Ontario will scale back its climate-change targets and focus on regulating industrial greenhouse gas emitters, the province said Thursday as the government unveiled its environmental plan.
The new strategy will make it harder for Canada to meet commitments made under the Paris climate accord. The federal government was relying on Ontario’s more aggressive approach under the former Liberal provincial government, which implemented a cap-and-trade system.
Ontario Environment Minister Rod Phillips announced the province would create regulations for industrial emitters, support business investment in innovation and clean technology, and increase the ethanol content for gasoline to 15 per cent from 10 per cent by 2025.

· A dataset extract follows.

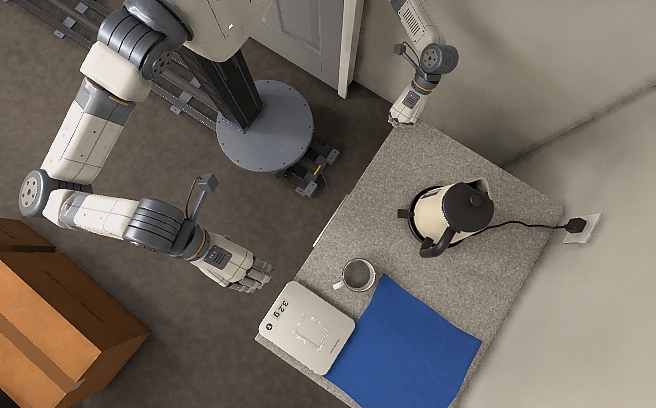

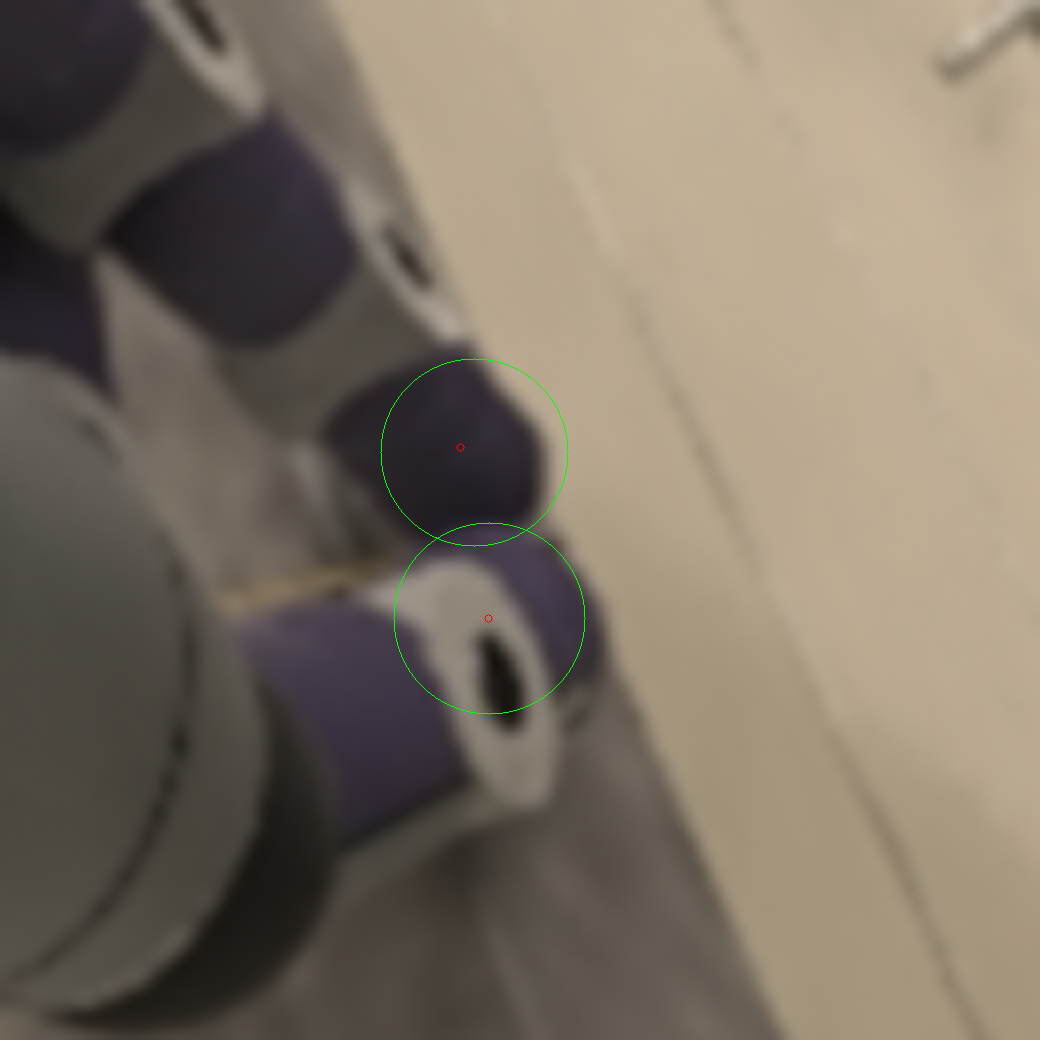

He said the government would consult with industry before determining how the regulation system would work, the degree to which individual facilities would have to reduce emissions and what kind of enforcement mechanism would be used to ensure compliance.
Premier Doug Ford continues to battle Prime Minister Justin Trudeau over the federal carbon tax that will commence next April in provinces that do not have a broad-based levy that meets Ottawa’s standards. With an election scheduled for next fall, the Trudeau government is seeking to ease the burden on consumers by sending out rebate cheques next spring for anticipated 2019 costs.
Mr. Phillips said Ontario aims to reduce emissions by 30 per cent below 2005 levels by 2030, which is the same target adopted by Ottawa for the country as a whole under the 2015 Paris agreement. But it is far less ambitious than the goal set by the former Liberal government under Kathleen Wynne.
“This target takes into consideration the commitment the people of Ontario have already shown in reducing emissions, as well as our commitment to growing Ontario’s economy while doing our part to tackle climate change,” Mr. Phillips told a news conference at the Cold Creek Conservation Area in Nobleton, north of Toronto.
The province is already three-quarters of the way to hitting that goal, largely as the result of the closure of coal-fired power plants. Mr. Phillips said Ontario has already made considerable progress in reducing greenhouse gas emission, and households and business have paid a substantial price in doing so.
Nationally, Canada faces an uphill battle to meet its targets as emissions in Alberta and Saskatchewan have soared since 2005 and are still rising. The Trudeau government had been counting on more ambitious efforts by Ontario, Quebec and British Columbia to make up for slower progress in the two prairie provinces that rely heavily on oil and gas production and coal-fired electricity.